The dimensions of this frog are average: the females do not exceed, in fact, the ten centimetres of length concerning the body, whilst the males are quite smaller; this is a permanent character of somatic sexual dimorphism. The colouration is little conspicuous, it merges with the bottom and the aquatic plants of the water basin where it is located. In any case, this colouration may vary depending on the location, thing which is quite common in the anurans. The back and the other upper parts are grey or brownish, with more or less evident pale or dark secretions; the lower parts are white. Furthermore, in both sexes, it is evident a particular texture on the back and the sides recalling the seams of the clothes or the surgical stitches done on the skin.

Ethology-Reproductive Biology

As stated before, these frogs are strictly aquatic and never reach the banks of the stream or the water basin where they do live. Their biological cycle is normal if compared to that of the Surinam toad.

Swimming champion among the Anurans it has big three-clawed webbed feet © Mazza

Swimming champion among the Anurans it has big three-clawed webbed feet © Mazza

The males emit their mating call mostly during the evening hours, contracting the muscles of the larynx, as they do not have vocal sac(s). The females may either accept or refuse such call, emitting, in their turn, a vocal signal; very uncommon phenomenon in the amphibians. Once the mating starts, the male girds the female from behind utilizing the spurs of the fore legs and, by matching its cloaca to the female’s one, emits the semen inside a chamber, or pseudo-uterus, where the eggs are conveyed. The female eggs of African clawed frog are each one wrapped in a gelatinous capsule where it is also possible to find some haematic traces and are laid in the ponds on rocks, branches and aquatic plants; after the spawning, the mother does not care them and even will not care the due to born offspring.

If the African clawed frogs are strange, their tadpoles are not less odd as, once they have reached a remarkable size, they are already equipped with legs and appear extraordinarily translucent, thus showing, by transparency, many details of their inner anatomy and appear as speckled by numerous small brown spots, formed by “chromatophores”, visible under the skin; the development along with the relevant metamorphosis completes in 7-9 weeks.

These amphibians nourish of aquatic insects (both adults and larvae), of nektonic insects (such as the mayflies, the damselflies or the dragonflies) and of several other species living in the muddy bottom, which, by means of the robust small claws of their hind legs, they move continuously; they nourish also of small crustaceans, as well as, in some instances, of eggs of other amphibians and also (even if quite rarely, thus doing an act of cannibalism), of those of a conspecific.
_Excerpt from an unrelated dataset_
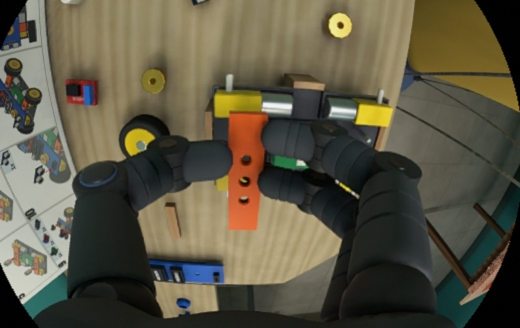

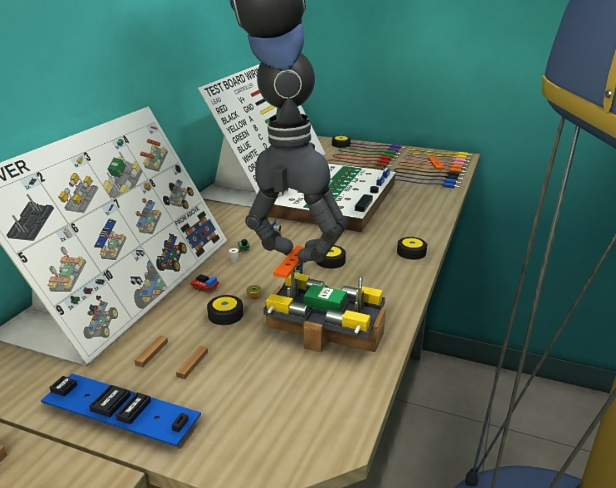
Should the water basins they populate dry up, they may survive for quite long periods by digging into the mud. When swimming, the African clawed frogs dart with surprising rapidity and remarkable elegance; much more awkward, on the contrary, so much to appear ridiculous, is the position they get when they stay motionless in the water, or when they slowly settle on it: in these cases, they spread apart the fore legs, which remain slightly bent and with the toes spread wide, thus assuming an attitude which, to the human eye, looks curiously declamatory.
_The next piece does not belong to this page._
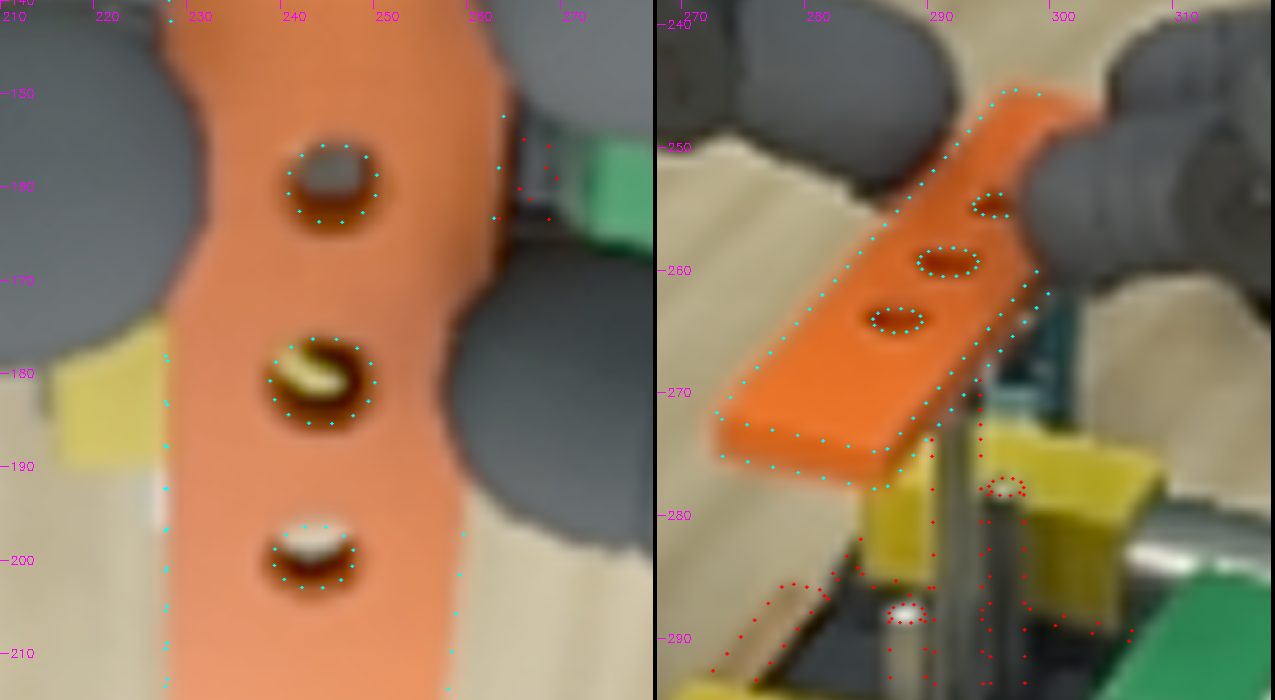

These frogs are easy to breed and furthermore, if properly stimulated, they may reproduce in whatever period of the year; in the wild, even is they have counted 3-4 reproductive cycles per year, usually they reproduce in spring. The IUCN states that this species is at very low risk of extinction.


Bufo laevis Daudin, 1802; Dactylethra capensis Cuvier, 1830; Dactylethra delalandii Cuvier, 1849; Leptopus oxydactylus Mayer, 1835; Pipa bufonia Merrem, 1820; Tremeropugus typicus Smith, 1831; Xenopus boiei Wagler, 1827; Xenopus laevis bunyoniensis Loveridge, 1932; Xenopus laevis sudanensis Perret, 1966.